Nation/World

Sailors' release staves off crisis for US and Iran

WASHINGTON — A crisis over the seizing of two U.S. patrol boats in the Persian Gulf was averted Wednesday when Iran returned the craft and released their crews as Pentagon officials struggled to explain how the boats had ended up near a major Iranian naval base.

Their quick release was hailed by the Obama administration as an unintended benefit of the new diplomatic relationship with Iran established by the nuclear accord negotiated between Tehran and the United States and five other nations in July. The accord is expected to go into effect next week, ending the oil and financial sanctions imposed on Iran during the past decade, and giving it access to around $100 billion in frozen funds.

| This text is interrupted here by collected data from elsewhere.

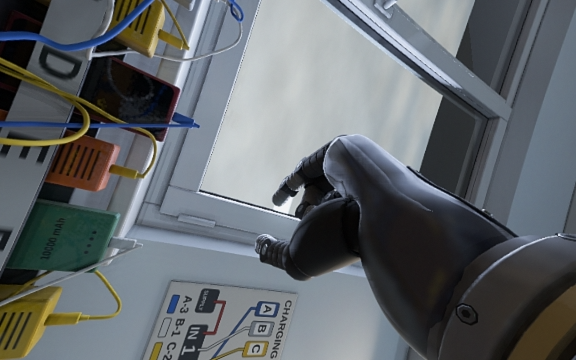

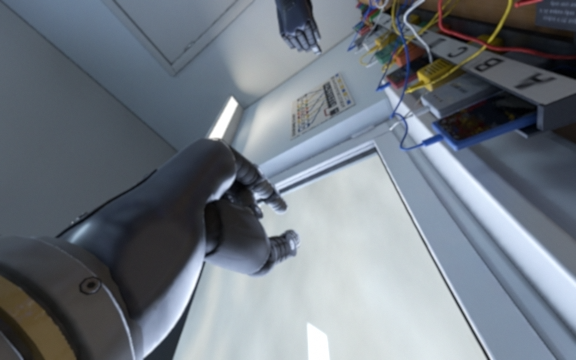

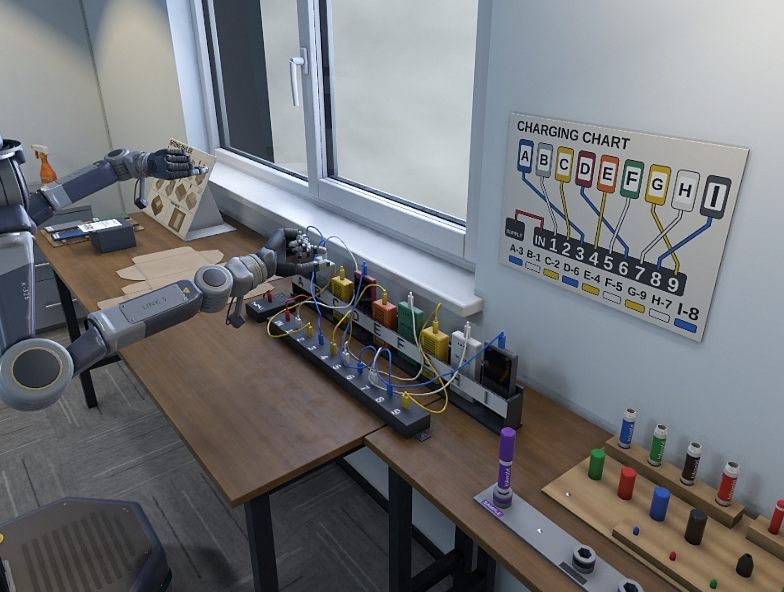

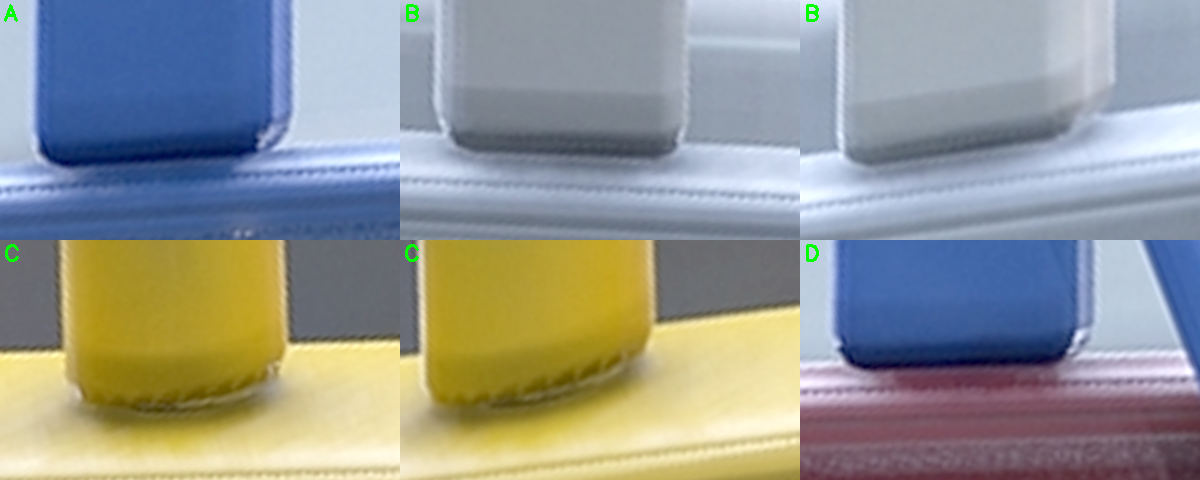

Thanking the Iranians for their cooperation, Secretary of State John Kerry said Wednesday that "we can all imagine how a similar situation might have played out three or four years ago."

Kerry negotiated the release in at least five phone calls with Mohammad Javad Zarif, the Iranian foreign minister. Senior U.S. officials described Zarif as clearly worried that the episode could sink the nuclear accord on which he and President Hassan Rouhani have staked their legacies.

Kerry, one of his top aides said, in essence told Zarif at one point that "if we are able to do this in the right way, we can make this into what will be a good story for both of us."

But it is still not clear how much influence Zarif had over the events: The Islamic Revolutionary Guards Corps has been engaged in an open power struggle with Rouhani's government. It is not clear who decided to release the sailors.

Even as Kerry was describing the release Wednesday morning, U.S. military officials were offering new explanations about how the two 49-foot patrol boats had ended up in Iranian territorial waters.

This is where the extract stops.